1919 yılının Türk milletinin tarihinde olduğu gibi Enis Behiç’in hayatında da önemi büyüktür. Zira I. Dünya Savaşı’nda Osmanlı Devleti, 1918 itibariyle yenilmiş ve akabinde topraklarının büyük bir bölümü İngiliz, Fransız, İtalyan ve Yunanlılar tarafından işgal edilmiştir. Buna karşı 1919 yılında Mustafa Kemal Paşa önderliğinde Anadolu’yu işgal eden devletlere karşı millî bir mücadele başlamıştır. Başta şair Mehmet Akif olmak üzere dönemin önde gelen şair ve yazarları bu mücadeleye büyük destek olurlar. “Ahmet Hikmet [de] savaş yıllarında Anadolu’ya geçmiş”tir (Tevetoğlu, 1985: 116).

İşte bu gelişmeler üzerine Enis Behiç de Türkiye’ye dönmek ve Anadolu’daki Milli Mücadele’nin yanında yer almak ister. Ancak Türkiye’ye dönecek parası yoktur. Fethi Tevetoğlu, bu dönüşün pek de kolay olmadığını, Macar Başvekilinin yardımları ile olduğunu şöyle anlatır:

“… Yurda dönecek parası yoktu. Enis, kararını ve üzüntülerini doğrudan doğruya çıkıp Macar Başvekiline açtı. Başvekil çok ince bir davranışla Enis’e altı tane saf-kan at hediye etti. Enis, Macar Başvekilinin makamından çıktığı zaman, kapının önünde atları satın almak isteyen kimseler kendisini bekliyorlardı. Enis’in istediği ücretle atları satın aldılar. İşte Enis, o altı atın parasıyla Anadolu’ya geçip Milli Hükümetin yanında yer aldı” (Tevetoğlu, 1985: 117). Dolayısıyla, 1919 yılı Enis Behiç’in hayatında bir dönüm noktası olur.

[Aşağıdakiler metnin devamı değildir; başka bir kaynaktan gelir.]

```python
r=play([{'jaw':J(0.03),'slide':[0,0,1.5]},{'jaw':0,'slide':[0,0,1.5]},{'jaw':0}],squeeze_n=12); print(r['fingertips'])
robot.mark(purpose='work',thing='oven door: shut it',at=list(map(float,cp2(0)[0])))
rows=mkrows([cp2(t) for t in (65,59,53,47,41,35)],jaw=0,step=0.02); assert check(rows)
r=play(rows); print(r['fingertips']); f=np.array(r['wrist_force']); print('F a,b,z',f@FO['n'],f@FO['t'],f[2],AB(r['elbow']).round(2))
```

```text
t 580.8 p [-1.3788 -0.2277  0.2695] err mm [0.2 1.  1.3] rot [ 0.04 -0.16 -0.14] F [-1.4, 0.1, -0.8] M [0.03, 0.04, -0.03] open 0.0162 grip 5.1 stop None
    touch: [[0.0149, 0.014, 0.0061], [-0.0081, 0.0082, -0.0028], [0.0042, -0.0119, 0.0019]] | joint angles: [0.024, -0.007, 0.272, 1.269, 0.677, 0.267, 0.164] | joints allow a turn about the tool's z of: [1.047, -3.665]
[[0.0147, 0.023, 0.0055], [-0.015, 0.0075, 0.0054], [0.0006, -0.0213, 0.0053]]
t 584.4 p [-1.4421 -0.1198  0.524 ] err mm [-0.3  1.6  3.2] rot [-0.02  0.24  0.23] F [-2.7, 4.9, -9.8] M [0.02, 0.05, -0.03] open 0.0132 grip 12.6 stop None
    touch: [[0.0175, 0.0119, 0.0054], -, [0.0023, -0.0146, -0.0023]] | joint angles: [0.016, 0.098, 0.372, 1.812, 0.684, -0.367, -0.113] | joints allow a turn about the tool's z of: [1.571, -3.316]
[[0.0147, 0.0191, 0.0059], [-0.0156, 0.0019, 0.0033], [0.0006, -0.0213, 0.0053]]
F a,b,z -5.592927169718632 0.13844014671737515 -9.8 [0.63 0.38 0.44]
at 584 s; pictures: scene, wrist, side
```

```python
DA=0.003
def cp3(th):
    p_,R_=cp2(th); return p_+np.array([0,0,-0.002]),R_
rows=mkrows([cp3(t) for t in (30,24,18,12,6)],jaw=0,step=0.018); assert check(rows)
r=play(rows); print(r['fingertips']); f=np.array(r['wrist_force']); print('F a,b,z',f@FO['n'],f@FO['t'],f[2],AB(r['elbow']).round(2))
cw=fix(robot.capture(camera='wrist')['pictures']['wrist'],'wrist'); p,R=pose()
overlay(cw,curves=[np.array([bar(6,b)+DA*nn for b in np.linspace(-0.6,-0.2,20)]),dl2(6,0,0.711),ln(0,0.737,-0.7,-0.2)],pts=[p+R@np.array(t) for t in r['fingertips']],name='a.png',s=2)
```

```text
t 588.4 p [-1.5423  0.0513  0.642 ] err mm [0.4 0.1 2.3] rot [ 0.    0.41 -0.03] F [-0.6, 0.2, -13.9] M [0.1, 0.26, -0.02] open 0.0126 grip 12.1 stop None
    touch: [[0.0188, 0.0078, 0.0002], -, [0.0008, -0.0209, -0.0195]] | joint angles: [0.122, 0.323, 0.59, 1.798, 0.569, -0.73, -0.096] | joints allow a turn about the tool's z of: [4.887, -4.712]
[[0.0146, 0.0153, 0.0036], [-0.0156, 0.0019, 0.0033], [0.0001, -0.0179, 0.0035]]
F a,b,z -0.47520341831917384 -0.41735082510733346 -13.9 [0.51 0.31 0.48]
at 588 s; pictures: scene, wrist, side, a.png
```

Bazı kaynaklarda Enis Behiç’in 1919 Kasım’ında yurda dönerken yanında Gabi’nin de olduğunu ifade etmektedir (Tevetoğlu, 1985: 50). Bazıları da Enis Behiç’in yurda dönüşünün 1922 olduğunu belirtmektedir. Melek Çolak’ın tespitlerine göre Enis Behiç, 1919-1922 yılları arasında yanında eşi Gabi de olduğu üzere bazı görevlerle, geçici olarak İstanbul’da/Anadolu’da bulunmuş; ancak 1922 yılında Türkiye’ye kesin dönüş yapmıştır. Bu sırada eşler arasında bazı anlaşmazlıklar baş gösterir. Zira, özellikle Türkçü, Turancı düşünceleri güçlü olan Enis Behiç ile Fransız kültürüyle yetişmiş olan Gabrielle’in anlaşması zorlaşır. Bencil biri olarak ifade edilen Gabi’nin yakışıklı eşi Enis’in peşine dedektif bile taktığı düşünülecek olursa aradaki güvenin ciddi anlamda zedelendiği söylenebilir. Kültürel farklılık, hayata farklı bakış, gençlik ve hayat tecrübesi eksikliği bu evliliği giderek çıkmaza sürükler. Bir süre sonra Gabi boşanma davası açar. Enis Behiç de boşanmak istemektedir. Bu sırada Gabi, iki ay on günlük hamiledir. Dava İstanbul’da Mahmut Paşa Şer’iye Mahkemesi’nde görülür. Dava sonucunda çift 14 Eylül 1922’de boşanır. Gabi, doğacak çocuğu altı yaşına gelince babasının velayetine bırakacağına dair bir belge imzalar. Böylece, Gabi ile Enis Behiç’in üç yıl süren aşkı son bulur.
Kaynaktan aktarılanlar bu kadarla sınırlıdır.